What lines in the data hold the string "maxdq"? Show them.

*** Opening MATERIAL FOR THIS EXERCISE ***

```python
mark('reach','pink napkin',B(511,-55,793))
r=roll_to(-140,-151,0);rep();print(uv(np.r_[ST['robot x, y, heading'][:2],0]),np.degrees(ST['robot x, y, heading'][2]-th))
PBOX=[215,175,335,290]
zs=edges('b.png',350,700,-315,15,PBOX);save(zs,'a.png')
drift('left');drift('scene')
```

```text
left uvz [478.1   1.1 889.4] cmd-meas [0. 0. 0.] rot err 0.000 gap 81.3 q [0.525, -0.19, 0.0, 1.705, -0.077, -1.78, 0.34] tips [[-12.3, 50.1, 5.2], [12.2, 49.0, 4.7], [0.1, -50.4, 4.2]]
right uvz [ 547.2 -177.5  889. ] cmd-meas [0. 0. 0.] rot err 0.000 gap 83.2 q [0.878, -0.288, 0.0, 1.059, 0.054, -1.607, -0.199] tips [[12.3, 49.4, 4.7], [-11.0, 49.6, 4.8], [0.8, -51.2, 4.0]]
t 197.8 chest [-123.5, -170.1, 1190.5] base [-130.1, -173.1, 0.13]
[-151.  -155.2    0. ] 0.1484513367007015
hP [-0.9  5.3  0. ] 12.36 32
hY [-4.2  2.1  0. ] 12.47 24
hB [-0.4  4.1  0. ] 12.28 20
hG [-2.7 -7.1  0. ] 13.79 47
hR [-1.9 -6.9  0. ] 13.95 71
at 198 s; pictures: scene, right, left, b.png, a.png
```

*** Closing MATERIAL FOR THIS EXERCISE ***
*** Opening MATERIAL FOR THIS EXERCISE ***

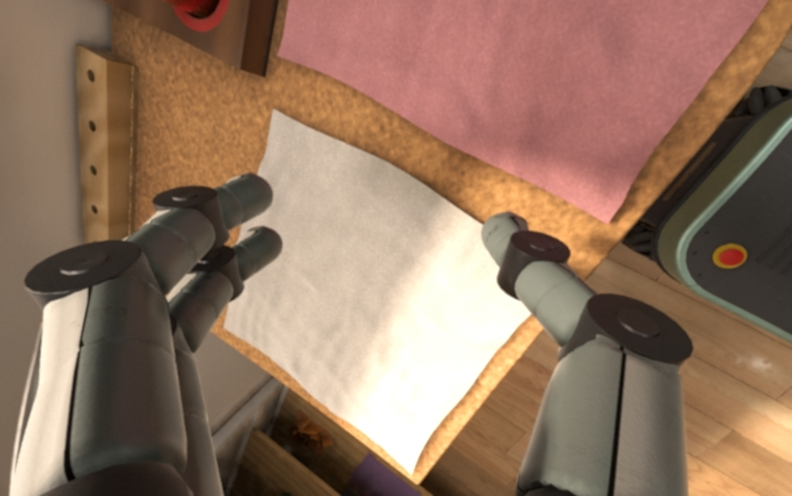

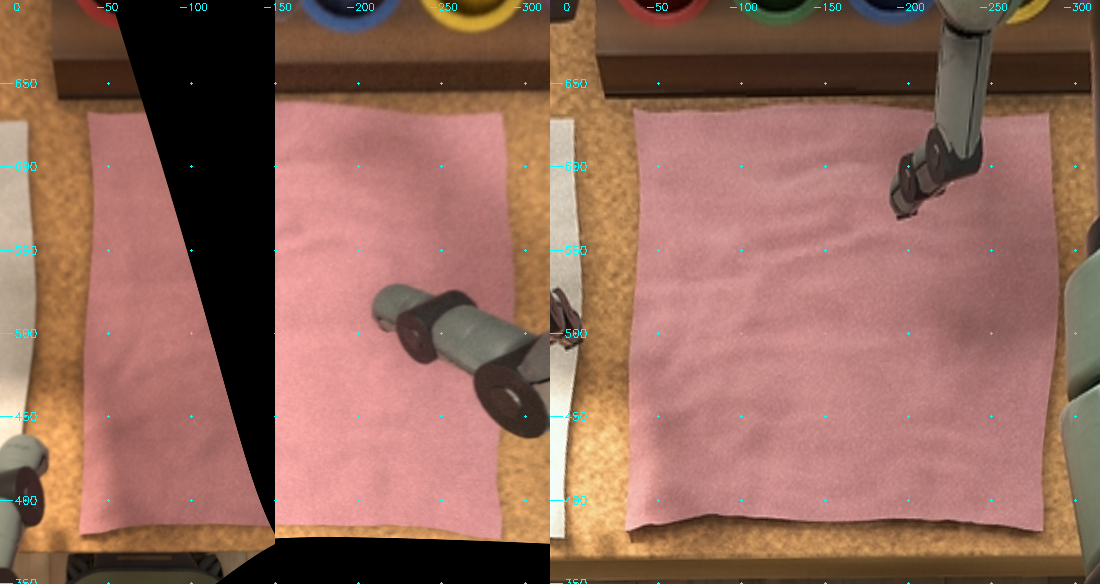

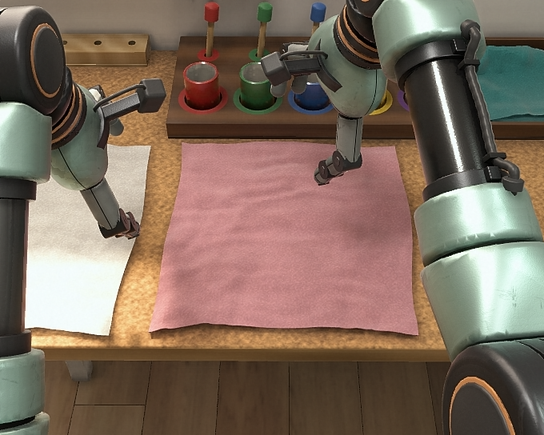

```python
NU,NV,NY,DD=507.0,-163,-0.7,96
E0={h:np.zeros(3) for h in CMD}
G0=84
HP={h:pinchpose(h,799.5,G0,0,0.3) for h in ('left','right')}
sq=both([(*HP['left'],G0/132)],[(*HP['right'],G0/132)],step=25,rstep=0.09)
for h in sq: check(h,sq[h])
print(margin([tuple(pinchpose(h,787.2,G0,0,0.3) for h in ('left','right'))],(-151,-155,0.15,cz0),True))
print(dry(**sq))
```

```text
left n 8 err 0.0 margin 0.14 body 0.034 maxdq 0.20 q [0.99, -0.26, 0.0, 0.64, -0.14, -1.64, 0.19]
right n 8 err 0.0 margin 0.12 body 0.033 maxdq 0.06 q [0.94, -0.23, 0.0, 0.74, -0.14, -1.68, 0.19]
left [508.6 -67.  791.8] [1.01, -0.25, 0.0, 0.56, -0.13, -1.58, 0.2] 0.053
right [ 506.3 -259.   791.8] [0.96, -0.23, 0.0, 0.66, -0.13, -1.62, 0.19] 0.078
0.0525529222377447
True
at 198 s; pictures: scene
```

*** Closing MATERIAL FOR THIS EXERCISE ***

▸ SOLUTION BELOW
left n 8 err 0.0 margin 0.14 body 0.034 maxdq 0.20 q [0.99, -0.26, 0.0, 0.64, -0.14, -1.64, 0.19]
right n 8 err 0.0 margin 0.12 body 0.033 maxdq 0.06 q [0.94, -0.23, 0.0, 0.74, -0.14, -1.68, 0.19]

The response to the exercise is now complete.